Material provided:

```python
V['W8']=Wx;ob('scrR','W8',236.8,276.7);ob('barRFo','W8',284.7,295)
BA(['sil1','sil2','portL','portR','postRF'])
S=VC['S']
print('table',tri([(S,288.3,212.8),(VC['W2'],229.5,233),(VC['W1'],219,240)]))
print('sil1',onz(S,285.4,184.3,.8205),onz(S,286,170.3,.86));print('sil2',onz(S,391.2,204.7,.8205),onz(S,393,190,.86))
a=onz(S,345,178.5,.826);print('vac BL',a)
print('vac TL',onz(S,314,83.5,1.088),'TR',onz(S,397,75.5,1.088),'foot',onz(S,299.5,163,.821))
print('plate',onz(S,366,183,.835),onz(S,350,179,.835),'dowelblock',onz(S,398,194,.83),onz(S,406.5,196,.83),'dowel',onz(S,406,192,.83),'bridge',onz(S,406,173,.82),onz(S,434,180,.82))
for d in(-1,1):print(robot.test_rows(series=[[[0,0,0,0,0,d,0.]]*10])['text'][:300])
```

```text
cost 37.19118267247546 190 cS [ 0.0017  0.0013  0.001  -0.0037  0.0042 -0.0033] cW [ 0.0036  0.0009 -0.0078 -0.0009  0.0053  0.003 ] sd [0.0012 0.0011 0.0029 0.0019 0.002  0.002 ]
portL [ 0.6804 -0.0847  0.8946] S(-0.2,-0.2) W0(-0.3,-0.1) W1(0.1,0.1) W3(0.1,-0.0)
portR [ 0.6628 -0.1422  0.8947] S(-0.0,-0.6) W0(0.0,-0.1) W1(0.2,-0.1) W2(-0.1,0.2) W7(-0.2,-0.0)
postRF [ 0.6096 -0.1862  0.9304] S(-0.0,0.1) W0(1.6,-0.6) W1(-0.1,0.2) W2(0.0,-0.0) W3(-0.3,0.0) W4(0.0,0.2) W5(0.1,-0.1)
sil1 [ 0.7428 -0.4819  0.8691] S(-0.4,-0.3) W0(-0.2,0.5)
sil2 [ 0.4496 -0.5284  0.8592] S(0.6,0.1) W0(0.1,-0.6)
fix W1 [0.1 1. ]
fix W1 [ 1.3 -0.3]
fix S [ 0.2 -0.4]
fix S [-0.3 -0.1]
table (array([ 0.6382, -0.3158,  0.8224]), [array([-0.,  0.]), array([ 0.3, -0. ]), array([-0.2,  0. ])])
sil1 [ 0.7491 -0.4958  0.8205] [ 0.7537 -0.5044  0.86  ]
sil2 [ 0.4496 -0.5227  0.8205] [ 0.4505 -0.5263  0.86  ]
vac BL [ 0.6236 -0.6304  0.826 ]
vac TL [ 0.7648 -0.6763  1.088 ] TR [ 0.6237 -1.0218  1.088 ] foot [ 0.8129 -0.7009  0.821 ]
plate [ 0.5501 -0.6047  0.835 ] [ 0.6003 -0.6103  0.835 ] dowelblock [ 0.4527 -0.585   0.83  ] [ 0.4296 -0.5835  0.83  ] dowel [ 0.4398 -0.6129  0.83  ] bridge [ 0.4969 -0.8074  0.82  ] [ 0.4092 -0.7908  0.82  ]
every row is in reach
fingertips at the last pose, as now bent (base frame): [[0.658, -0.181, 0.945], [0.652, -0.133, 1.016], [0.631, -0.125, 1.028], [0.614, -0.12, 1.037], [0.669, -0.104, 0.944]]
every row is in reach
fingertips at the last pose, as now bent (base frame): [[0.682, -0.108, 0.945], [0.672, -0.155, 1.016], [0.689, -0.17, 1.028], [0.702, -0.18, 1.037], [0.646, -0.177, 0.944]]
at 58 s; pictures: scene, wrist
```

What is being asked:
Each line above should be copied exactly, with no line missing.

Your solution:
```python
V['W8']=Wx;ob('scrR','W8',236.8,276.7);ob('barRFo','W8',284.7,295)
BA(['sil1','sil2','portL','portR','postRF'])
S=VC['S']
print('table',tri([(S,288.3,212.8),(VC['W2'],229.5,233),(VC['W1'],219,240)]))
print('sil1',onz(S,285.4,184.3,.8205),onz(S,286,170.3,.86));print('sil2',onz(S,391.2,204.7,.8205),onz(S,393,190,.86))
a=onz(S,345,178.5,.826);print('vac BL',a)
print('vac TL',onz(S,314,83.5,1.088),'TR',onz(S,397,75.5,1.088),'foot',onz(S,299.5,163,.821))
print('plate',onz(S,366,183,.835),onz(S,350,179,.835),'dowelblock',onz(S,398,194,.83),onz(S,406.5,196,.83),'dowel',onz(S,406,192,.83),'bridge',onz(S,406,173,.82),onz(S,434,180,.82))
for d in(-1,1):print(robot.test_rows(series=[[[0,0,0,0,0,d,0.]]*10])['text'][:300])
```

```text
cost 37.19118267247546 190 cS [ 0.0017  0.0013  0.001  -0.0037  0.0042 -0.0033] cW [ 0.0036  0.0009 -0.0078 -0.0009  0.0053  0.003 ] sd [0.0012 0.0011 0.0029 0.0019 0.002  0.002 ]
portL [ 0.6804 -0.0847  0.8946] S(-0.2,-0.2) W0(-0.3,-0.1) W1(0.1,0.1) W3(0.1,-0.0)
portR [ 0.6628 -0.1422  0.8947] S(-0.0,-0.6) W0(0.0,-0.1) W1(0.2,-0.1) W2(-0.1,0.2) W7(-0.2,-0.0)
postRF [ 0.6096 -0.1862  0.9304] S(-0.0,0.1) W0(1.6,-0.6) W1(-0.1,0.2) W2(0.0,-0.0) W3(-0.3,0.0) W4(0.0,0.2) W5(0.1,-0.1)
sil1 [ 0.7428 -0.4819  0.8691] S(-0.4,-0.3) W0(-0.2,0.5)
sil2 [ 0.4496 -0.5284  0.8592] S(0.6,0.1) W0(0.1,-0.6)
fix W1 [0.1 1. ]
fix W1 [ 1.3 -0.3]
fix S [ 0.2 -0.4]
fix S [-0.3 -0.1]
table (array([ 0.6382, -0.3158,  0.8224]), [array([-0.,  0.]), array([ 0.3, -0. ]), array([-0.2,  0. ])])
sil1 [ 0.7491 -0.4958  0.8205] [ 0.7537 -0.5044  0.86  ]
sil2 [ 0.4496 -0.5227  0.8205] [ 0.4505 -0.5263  0.86  ]
vac BL [ 0.6236 -0.6304  0.826 ]
vac TL [ 0.7648 -0.6763  1.088 ] TR [ 0.6237 -1.0218  1.088 ] foot [ 0.8129 -0.7009  0.821 ]
plate [ 0.5501 -0.6047  0.835 ] [ 0.6003 -0.6103  0.835 ] dowelblock [ 0.4527 -0.585   0.83  ] [ 0.4296 -0.5835  0.83  ] dowel [ 0.4398 -0.6129  0.83  ] bridge [ 0.4969 -0.8074  0.82  ] [ 0.4092 -0.7908  0.82  ]
every row is in reach
fingertips at the last pose, as now bent (base frame): [[0.658, -0.181, 0.945], [0.652, -0.133, 1.016], [0.631, -0.125, 1.028], [0.614, -0.12, 1.037], [0.669, -0.104, 0.944]]
every row is in reach
fingertips at the last pose, as now bent (base frame): [[0.682, -0.108, 0.945], [0.672, -0.155, 1.016], [0.689, -0.17, 1.028], [0.702, -0.18, 1.037], [0.646, -0.177, 0.944]]
at 58 s; pictures: scene, wrist
```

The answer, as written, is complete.